Key Highlights
- Q1 revenue reached $2.08 billion, representing 112% year-over-year growth and surpassing the $1.97 billion analyst forecast
- Second-quarter revenue projection of $2.45B–$2.60B fell short of the $2.69 billion Street consensus
- Net loss expanded to $740 million compared to $315 million in the prior-year period
- Contracted revenue backlog climbed to nearly $100 billion, adding $33 billion quarter-over-quarter
- Shares declined more than 5% during Friday’s premarket session
CoreWeave delivered another impressive quarter of explosive revenue expansion, yet the market reaction was decidedly negative. Shares tumbled more than 5% in Friday’s premarket session following the company’s disappointing second-quarter revenue projection.
CoreWeave, Inc. Class A Common Stock, CRWV
First-quarter revenue totaled $2.08 billion, reflecting 112% growth compared to the year-ago quarter and topping the Street’s $1.97 billion projection. However, the revenue upside was quickly eclipsed by below-consensus profitability metrics and a second-quarter outlook that disappointed investors.

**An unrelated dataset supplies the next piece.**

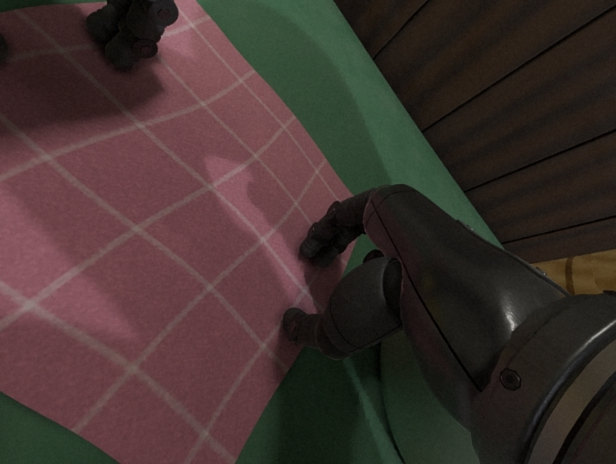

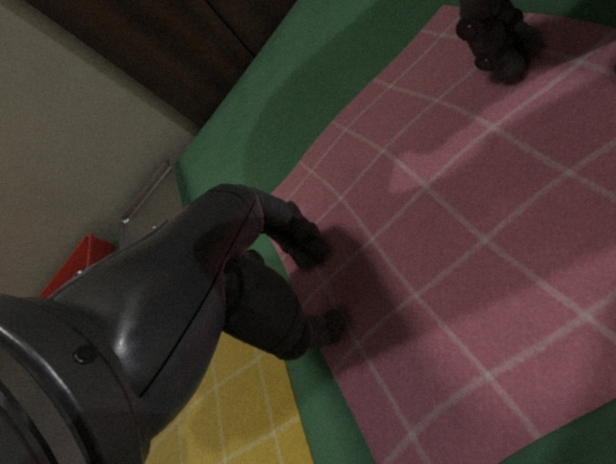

Management projected second-quarter revenue in the range of $2.45 billion to $2.60 billion. The Street had been anticipating $2.69 billion. This shortfall proved sufficient to trigger a selloff when the forecast was disclosed during Thursday afternoon’s earnings presentation.
The company’s net loss ballooned to $740 million during the quarter, a significant increase from the $315 million loss recorded in the comparable year-earlier period. Interest expenses alone totaled $536 million — equivalent to 26% of quarterly sales.
The per-share loss registered at $1.40. Though this represents a marginal improvement versus the $1.49 loss from a year prior, it fell well below the analyst consensus of $0.91.
Capital Investments Continue Accelerating
Full-year capital expenditure projections were increased by approximately $500 million at the midpoint, now spanning $31 billion to $35 billion. Executives attributed the increase to rising component costs. The company deployed nearly $7 billion in capital during Q1 alone, with another $7 billion to $9 billion earmarked for the current quarter.
CoreWeave concluded Q1 carrying $25 billion in outstanding debt alongside $10 billion in lease obligations. Additionally, the firm has binding commitments totaling $38.5 billion for future lease arrangements. Year-to-date in 2026, CoreWeave has secured more than $21 billion through a combination of equity offerings, credit facilities, and debt placements.
The company’s largest recently-secured loan features a floating rate near 6%, representing favorable terms. The blended average interest rate has decreased by 0.8 percentage points this year, following a three-point decline throughout 2025.
Contracted Revenue Pipeline Expands
A particularly noteworthy metric: the contracted revenue pipeline has swelled to approximately $100 billion, growing by $33 billion during the three-month period. Chief Executive Michael Intrator characterized it as the company’s most successful bookings quarter to date.
Microsoft continues to represent the company’s largest client, contributing approximately two-thirds of 2025 revenues. However, expanding agreements with Meta Platforms and OpenAI are gaining momentum, which should drive greater revenue diversification moving forward.
Jefferies analysts highlighted the anticipated second-half profitability acceleration as a critical factor to monitor — management projects just $81 million in adjusted operating profit during the first six months, compared to $919 million expected in the latter half. This represents a substantial ramp that leadership must execute successfully.
The firm also crossed the 1 gigawatt threshold for active power capacity and maintains a target exceeding 8 GW by decade’s end.
Full-year revenue and profitability guidance remained intact, with only capital expenditure projections modified. Analysts currently anticipate annual revenue will reach $12.5 billion for the current fiscal year.